Add a .deriveObject() with a return class of Object. The returned
object may not be an instance of java.security.Key. This takes the
derived data stream and converts it into the object type specified by
the derivation parameter. In a hardware security module, this might
be a reference to a secured set of data or even an confidential IV.
Again, just want to make sure I understand fully: So in a case where I
want a given output to be an Object, I would provide a
DerivationParameterSpec with an alg of..."Object" (?), a byte length,
and Object-specific parameters provided through the "params" argument to
the DPS?
All of the derive methods throw an InvalidParameterSpecException if
the next derivation parameter doesn't match the calling method (e.g.
trying to deriveData when the parameter spec says emit a key).

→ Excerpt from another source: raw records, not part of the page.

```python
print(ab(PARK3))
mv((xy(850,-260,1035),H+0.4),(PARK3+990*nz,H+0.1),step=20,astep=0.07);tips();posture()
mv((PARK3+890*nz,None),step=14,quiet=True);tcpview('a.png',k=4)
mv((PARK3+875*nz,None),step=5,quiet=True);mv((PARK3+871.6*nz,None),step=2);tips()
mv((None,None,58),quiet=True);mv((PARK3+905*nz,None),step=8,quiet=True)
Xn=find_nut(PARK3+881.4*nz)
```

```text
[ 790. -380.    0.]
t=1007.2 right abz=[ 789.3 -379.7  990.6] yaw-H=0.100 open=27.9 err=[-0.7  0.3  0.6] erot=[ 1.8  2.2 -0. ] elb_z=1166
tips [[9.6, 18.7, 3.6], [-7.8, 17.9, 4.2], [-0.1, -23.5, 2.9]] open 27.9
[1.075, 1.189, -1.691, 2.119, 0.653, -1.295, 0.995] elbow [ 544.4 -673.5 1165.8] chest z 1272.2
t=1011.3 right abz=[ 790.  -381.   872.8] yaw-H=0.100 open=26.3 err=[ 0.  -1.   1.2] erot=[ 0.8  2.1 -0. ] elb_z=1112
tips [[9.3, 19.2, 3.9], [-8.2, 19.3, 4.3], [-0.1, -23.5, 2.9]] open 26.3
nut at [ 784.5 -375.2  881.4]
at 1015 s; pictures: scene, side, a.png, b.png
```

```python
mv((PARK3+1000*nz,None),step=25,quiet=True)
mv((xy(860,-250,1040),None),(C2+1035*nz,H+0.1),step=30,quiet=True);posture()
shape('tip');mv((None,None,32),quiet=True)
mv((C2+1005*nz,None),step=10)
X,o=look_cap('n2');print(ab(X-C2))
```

Makes sense to me. Are you OK with IllegalStateException when you try
to derive a key after all elements in List<DerivationParameterSpec> have
been previously returned?
In KeyDerivation, change the output class of the deriveKey to
java.security.Key; similar for deriveKeys change the output to
List<Key>. Basically, its possible to use the output of a KDF stream
to derive private keys and this should be supported. It's occasionally
helpful (but not very often) for two devices to share a key pair that
they create through a key agreement process (e.g. two HSMs acting as
backup to each other). Alternately, consider adding a "public KeyPair
deriveKeyPair()" method.
Changing the output to Key makes sense. For the HSM to HSM use case
you're mentioning, that seems better suited to the KeyAgreement API,
wouldn't it?
Consider adding a marker interface javax.crypto.MasterSecret
(subclass of javax.crypto.SecretKey) and using that as class for the
initialize call argument.
Maybe OBE since I'm proposing to pass the secret through the
AlgorithmParameterSpec. If not, I would recommend not subclassing it
from SecretKey. The Secret won't always be a key. For an alg like
PBKDF2 it would be a password.
I'm happy to provide an edited .java file with these proposed changes
- but not until at least next Monday; I'm on travel.
Mike
Let me know your thoughts on this and maybe I can cook up another rev of
the spec/javadoc. Thanks again for the feedback!